Diciamo che "l'essenza della cristianità o i suoi valori hanno permeato la nostra società", dimmi dunque come potrebbe essere diversamente?
No, sai perchè?...Perchè fino a circa il 1700, da queste parti era IMPOSSIBILE non essere cristiani. Quelli che non si allineavano, andavano incontro a cosa, te lo lascio intuire da solo. Sono stanco di ricordare gli olocausti e le stragi di questo pianeta per stasera.

Non ho parlato ne mai parlerò di ELIMINAZIONE delle religioni. Non mi permetterei mai e poi mai. Sebbene non riesco a rileggere i miei stessi commenti, è praticamente impossibile che io possa aver scritto una cosa simile. Avrò semmai detto che le religione, a ben vedere, andrebbero decisamente superate, proprio in virtù di quei valori che propagandano e propinano, ma NON SEGUONO. Questo potrei anche averlo scritto.

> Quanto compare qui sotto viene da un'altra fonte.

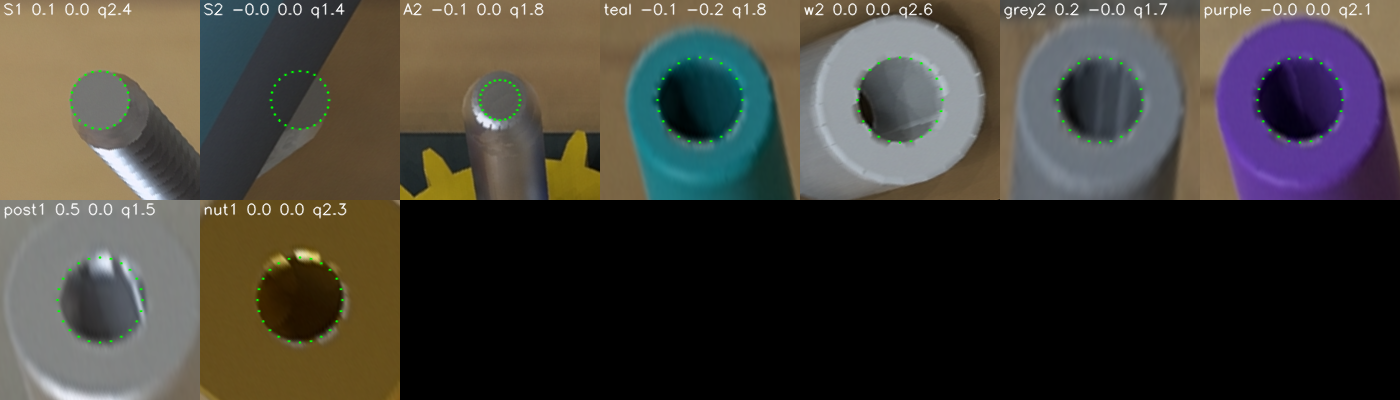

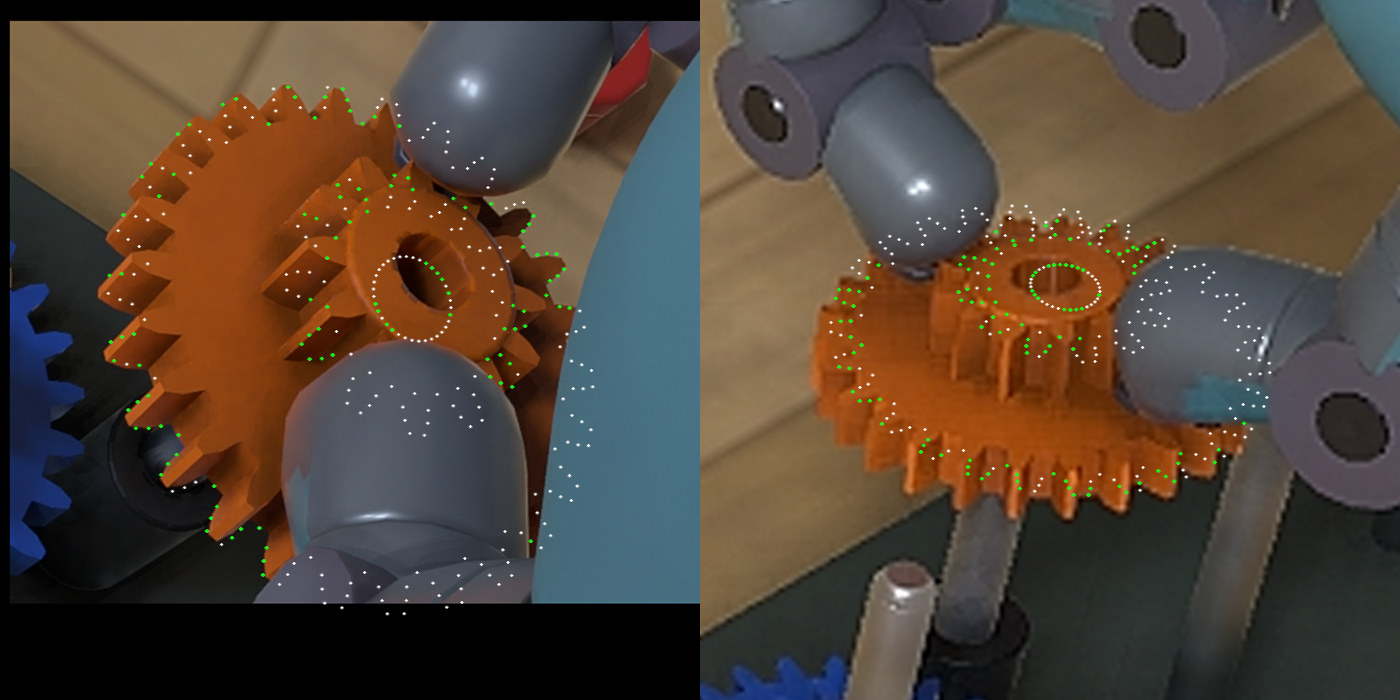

Ripeto, ribadisco e riscrivo, che le relgioni non sono affatto portatrici di valori morali. La quasi totalità dei valori morali di cui ha bisogno un uomo, ce li ha già a prescindere dalla sua credenza o non credenza in questo o altri dèi, ed in questa o quell'altra religione.

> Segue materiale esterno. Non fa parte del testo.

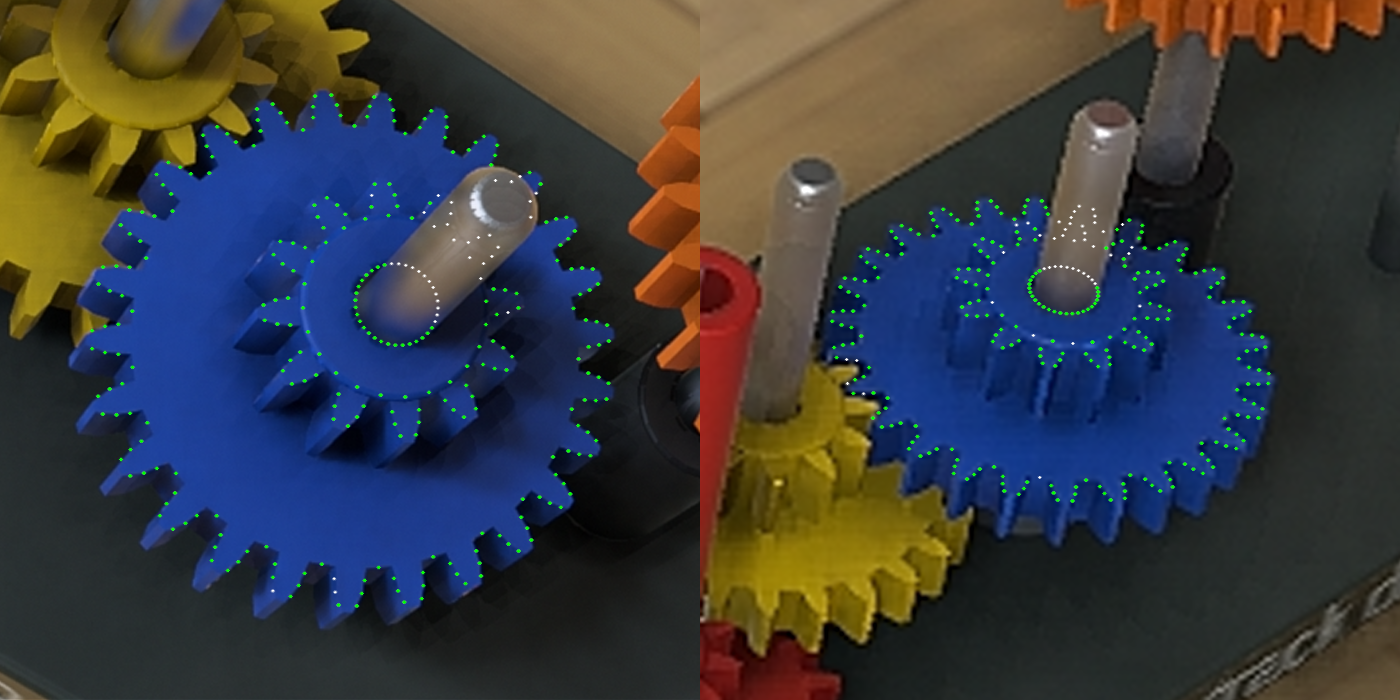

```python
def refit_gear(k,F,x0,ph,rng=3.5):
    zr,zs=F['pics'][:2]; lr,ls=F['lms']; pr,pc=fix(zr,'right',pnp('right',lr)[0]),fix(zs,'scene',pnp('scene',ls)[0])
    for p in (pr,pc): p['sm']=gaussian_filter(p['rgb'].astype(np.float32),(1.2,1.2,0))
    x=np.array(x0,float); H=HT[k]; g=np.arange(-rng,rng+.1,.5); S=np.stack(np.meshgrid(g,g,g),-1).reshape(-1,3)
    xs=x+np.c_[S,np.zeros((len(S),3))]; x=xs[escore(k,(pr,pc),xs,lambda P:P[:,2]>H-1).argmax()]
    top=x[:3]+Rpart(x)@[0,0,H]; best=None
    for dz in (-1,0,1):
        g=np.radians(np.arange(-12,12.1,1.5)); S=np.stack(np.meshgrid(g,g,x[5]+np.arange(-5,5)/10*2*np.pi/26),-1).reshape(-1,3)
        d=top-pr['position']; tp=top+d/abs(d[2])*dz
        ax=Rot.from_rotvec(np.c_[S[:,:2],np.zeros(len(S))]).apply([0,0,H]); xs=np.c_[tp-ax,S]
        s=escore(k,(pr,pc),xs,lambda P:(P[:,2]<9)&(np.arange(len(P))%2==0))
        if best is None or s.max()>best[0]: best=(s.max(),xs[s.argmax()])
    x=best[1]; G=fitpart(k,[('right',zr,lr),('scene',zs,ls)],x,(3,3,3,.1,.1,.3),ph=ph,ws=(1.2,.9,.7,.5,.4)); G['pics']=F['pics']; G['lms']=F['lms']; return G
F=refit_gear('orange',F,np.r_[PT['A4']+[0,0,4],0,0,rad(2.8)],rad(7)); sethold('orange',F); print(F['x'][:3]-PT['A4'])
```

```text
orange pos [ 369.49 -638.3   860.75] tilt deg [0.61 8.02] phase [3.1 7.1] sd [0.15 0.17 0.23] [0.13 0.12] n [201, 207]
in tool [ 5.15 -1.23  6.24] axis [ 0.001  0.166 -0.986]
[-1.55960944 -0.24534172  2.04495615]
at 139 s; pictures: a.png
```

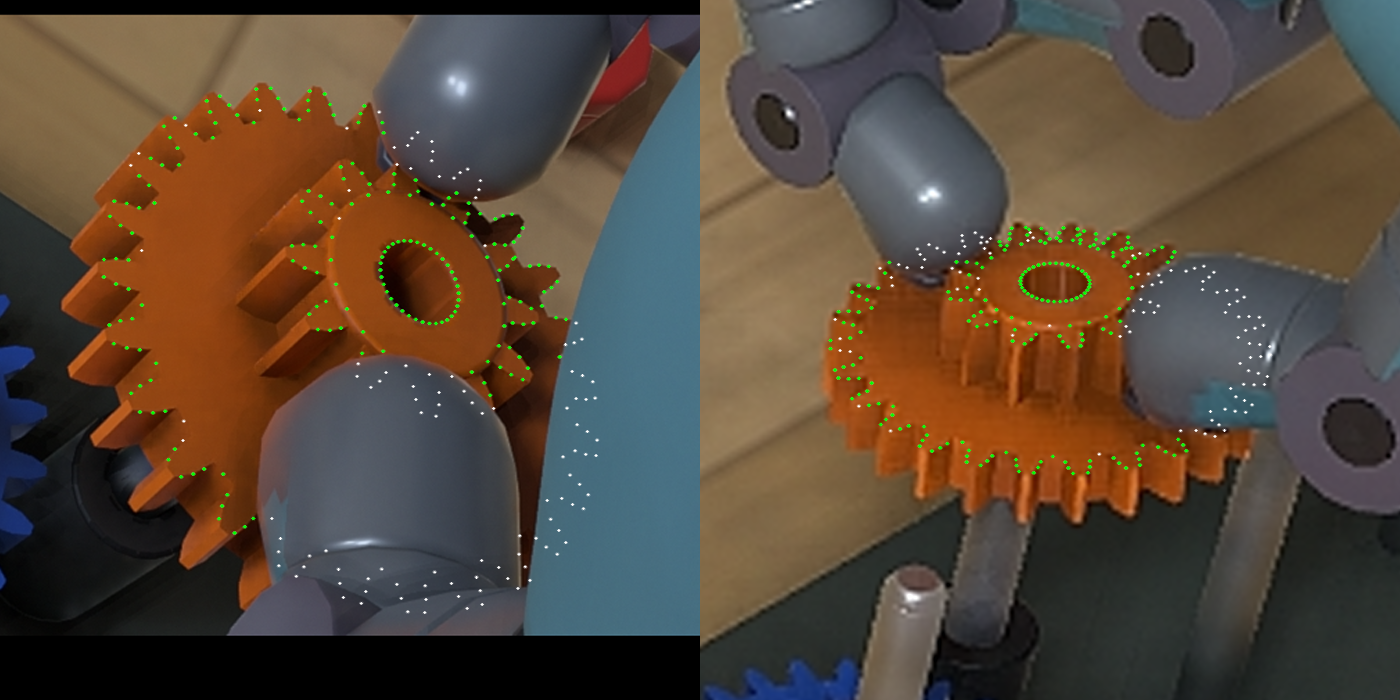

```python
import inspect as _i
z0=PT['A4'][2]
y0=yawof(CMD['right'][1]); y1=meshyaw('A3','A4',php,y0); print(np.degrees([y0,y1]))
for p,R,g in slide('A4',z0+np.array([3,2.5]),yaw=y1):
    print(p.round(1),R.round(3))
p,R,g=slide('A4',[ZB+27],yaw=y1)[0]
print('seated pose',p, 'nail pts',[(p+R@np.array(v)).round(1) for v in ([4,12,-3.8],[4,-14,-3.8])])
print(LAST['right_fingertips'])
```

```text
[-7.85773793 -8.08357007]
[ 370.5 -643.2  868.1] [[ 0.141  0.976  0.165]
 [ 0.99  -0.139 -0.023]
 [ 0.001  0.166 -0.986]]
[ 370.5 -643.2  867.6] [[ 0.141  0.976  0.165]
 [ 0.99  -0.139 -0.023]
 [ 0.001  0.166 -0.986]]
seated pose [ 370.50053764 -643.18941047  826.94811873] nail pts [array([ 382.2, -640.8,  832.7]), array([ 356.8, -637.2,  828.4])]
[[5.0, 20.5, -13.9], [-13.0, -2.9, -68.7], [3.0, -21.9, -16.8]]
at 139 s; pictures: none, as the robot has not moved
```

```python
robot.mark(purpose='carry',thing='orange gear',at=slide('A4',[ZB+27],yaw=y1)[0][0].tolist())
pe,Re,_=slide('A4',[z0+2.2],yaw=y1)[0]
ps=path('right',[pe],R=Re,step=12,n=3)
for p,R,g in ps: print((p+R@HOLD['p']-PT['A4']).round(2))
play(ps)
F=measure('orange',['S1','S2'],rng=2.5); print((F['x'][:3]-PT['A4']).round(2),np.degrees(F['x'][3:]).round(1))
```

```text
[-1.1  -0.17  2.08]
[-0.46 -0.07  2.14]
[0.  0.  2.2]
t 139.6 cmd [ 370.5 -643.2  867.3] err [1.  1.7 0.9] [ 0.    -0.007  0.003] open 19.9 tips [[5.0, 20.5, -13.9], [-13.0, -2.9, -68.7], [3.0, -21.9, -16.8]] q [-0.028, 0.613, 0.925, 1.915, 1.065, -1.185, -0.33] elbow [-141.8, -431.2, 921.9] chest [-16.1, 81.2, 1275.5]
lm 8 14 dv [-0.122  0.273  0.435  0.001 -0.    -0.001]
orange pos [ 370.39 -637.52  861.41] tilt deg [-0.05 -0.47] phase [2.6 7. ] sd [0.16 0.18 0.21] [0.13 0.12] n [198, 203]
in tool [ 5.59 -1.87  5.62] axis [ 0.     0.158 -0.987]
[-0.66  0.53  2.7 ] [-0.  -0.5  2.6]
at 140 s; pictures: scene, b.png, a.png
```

Voltaire fa ancora parte di coloro che avevano bisogno di qualcuno che gli suggerisse leggi morali. Molti dopo di lui hanno scoperto che seguire morali dettate da altri, attendere il suggerimento su cosa fare o cosa non fare, limita di molto quella Libertà di cui gli uomini hanno bisogno per ritenersi tali. Ne una religone, ne uno Stato, ne una società potrà mai dire ad un uomo veramente libero, cosa fare della, e nella sua vita. Finchè l'individuo non è un pericolo, o un potenziale pericolo per gli altri individui, ogni uomo conosce infinitamente meglio di qualsiasi altro uomo, cosa sia meglio per lui. Una società come quella di Voltaire, questo ancora non lo aveva minimamente concepito.

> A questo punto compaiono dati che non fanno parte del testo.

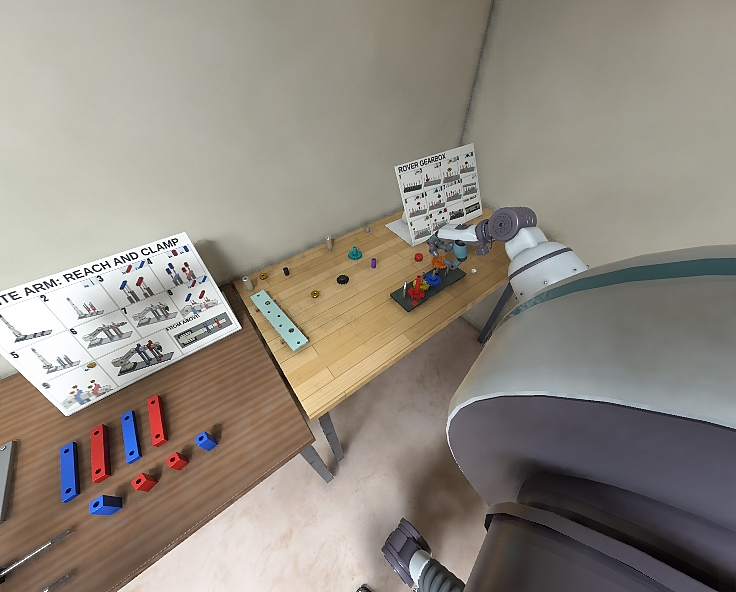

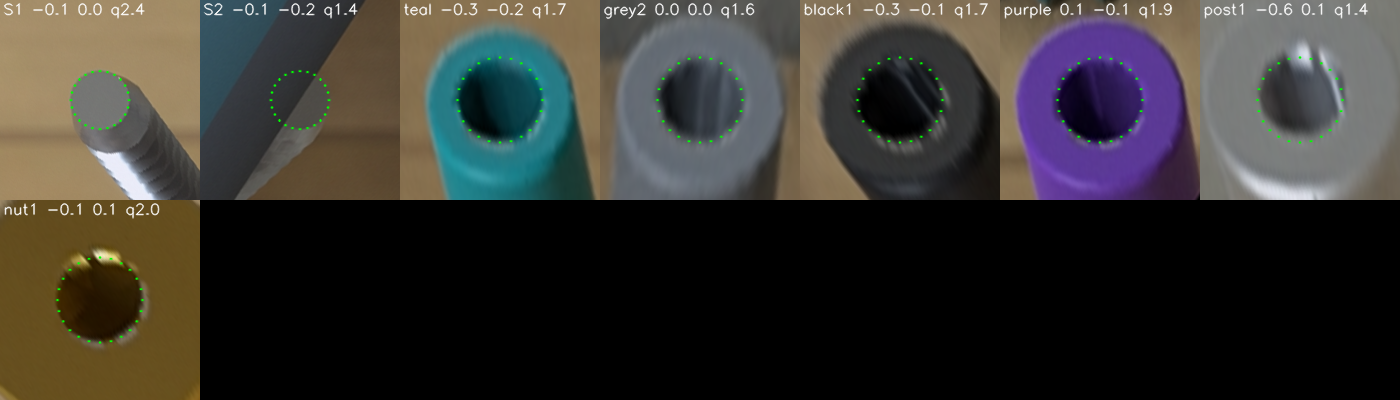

@daniele le religioni pretendono di essere portatrici di morale ma DATI STORICI ALLA MANO, sono l'esatto contrario, a meno di voler vedere nel genocidio e nelle stragi delle minoranze qualcosa di morale, ma allora anche il nazismo era morale. Detta questa semplice verità storica che solo qualche vecchio plagiato nel fanatismo religioso può ignorare, si tratta di vedere se la religione oltre a fare il male sociale serve a far del bene al narcisismo individuale (che vuole vivere per sempre) io credo di no perché appagare questi desideri narcisisti è solo un'illusione di felicità e rende le persone solo più egoiste e ciniche (= se questo mondo è solo un passaggio allora vale poco ecc. ecc.) quindi la religione è solo male e diseducativa. Quindi la lotta del XXI secolo è tra atei etici e religiosi antietici.